Michael Jackson once taught Fred Astaire to Moonwalk. The King of Pop wasn't as good a dancer as the screen legend - he didn't have the inventiveness in the steps, but he did have the grace and naturalness of Astaire.
Jackson's dancing abilities, as well as his other immense talents, are on display in "Michael Jackson's This Is It," a documentary that is a glimpse of what might have been had the pop star lived.
It is taken from more than 100 hours of taped rehearsals for the 50-concert comeback tour that Jackson was preparing for when he died last June from a drug overdose. It's directed by longtime Jackson friend and choreographer Kenny Ortega, known more recently for his success with "High School Musical."
The documentary is deliberately vague about what process in the concert's development it's showing - mostly shot from April to June.
As much as you see him in "This Is It," there no real close-up of Jackson, who appears almost always behind sunglasses and in a full body shot. The footage was meant to be a personal recording for Jackson and not a true documentary.
Still, it is a thrill to see Jackson perform, and what "This Is It" confirms is that the King of Pop was a extraordinary showman and that there is no one who will match him. A triple threat, not only an amazing dancer, but singer and songwriter, and in the film you can see him bringing all his artistic talents to bear - whether telling a bass player how he wants a riff played or the dancers how to hit a mark. (One interesting extra shows how the hoofers were chosen.)
The problem with doing films about poets - especially dying ones - is that they usually don't lead active lives. Jane Campion's stylish "Bright Star" overcomes much of that dilemma in telling the story of British 19th century Romantic poet John Keats and Fanny Bawne, the woman who was both an inspiration and love of his brief life.
While the film's focus is on Keats, the bright star is Fanny, luminously played by Australian actress Abbie Cornish. Her vitality is the counterpoint to the poet (Ben Whishaw) who is suffering from tuberculosis.
When we first meet her, she is an outspoken young woman who designs hats and dresses, but when she meets the poor Keats - both in person and on the page - she loses all sensibleness. The two can never be together, though, he's too impoverished and in ill health.
Campion's genius in "Bright Star" is making Keats' words become a character. They are the go-between in the unresolved sexual tension between Fanny and the poet, and the director, with her insistent camerawork, makes what could have been a staid period piece come alive.
Problems of parenthood
"The Boys Are Back" is based on a memoir of the same name by Simon Carr, a sportswriter who after the death of his second wife finds himself raising a young son and then unexpectedly his older teen boy from his first marriage. Directed by Scott Hicks ("Shine"), "Boys" manages to step around most maudlin impulses associated with such films, but it avoids digging too deeply into the problems of parenthood.

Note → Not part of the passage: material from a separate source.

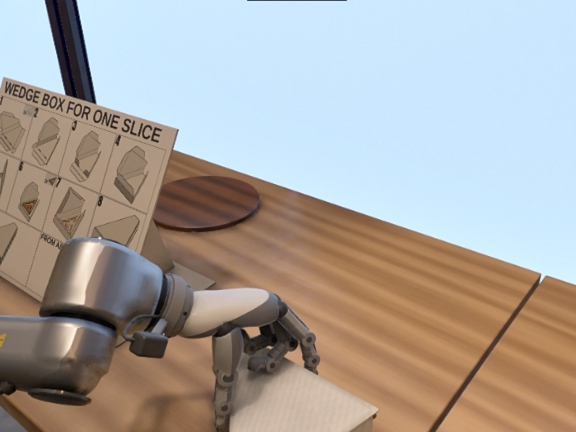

Clive Owen plays Joe Warr, a happy-go-lucky sort. When his wife dies, he suddenly finds himself being a mom and dad to his boy Artie (Nicholas McAnulty). Then his first wife, wanting to restart her own life in a second marriage, asks him to take their son, Harry (George MacKay).
You know Joe - who up until then led a charmed life - will eventually find his way. But there are a few moments that are heart-wrenching, as anyone who has had to deal with an young, angry child knows.
Girl power and rebellion
Drew Barrymore's directorial debut, "Whip It," is a fun - if messy - grrl power dramedy. It stars "Juno's" Ellen Page as Bliss, a Texas teen being shepherded through beauty pageants by her mother who is trying to fulfill her own dreams.
Rebellious at heart but not wanting to disappoint her mother, Bliss finally finds her outlet when she happens on the chaotic world of competitive women's roller derby. It's fairly obvious where "Whip It" is going.
The action scenes are energetic - though I couldn't tell you rules of roller derby after having seen the film. And the squad is peppered with the expected collection of colorful characters.
"Twilight's " Robert Pattinson plays Salvador Dali in "Little Ashes," a film that explores the relationship between the Spanish surrealist painter, the filmmaker Luis Bunueland the poet Federico Garcia Lorca early in their careers. Directed by Paul Morrison, the film doesn't have much bite or the vividness that the three had in their art.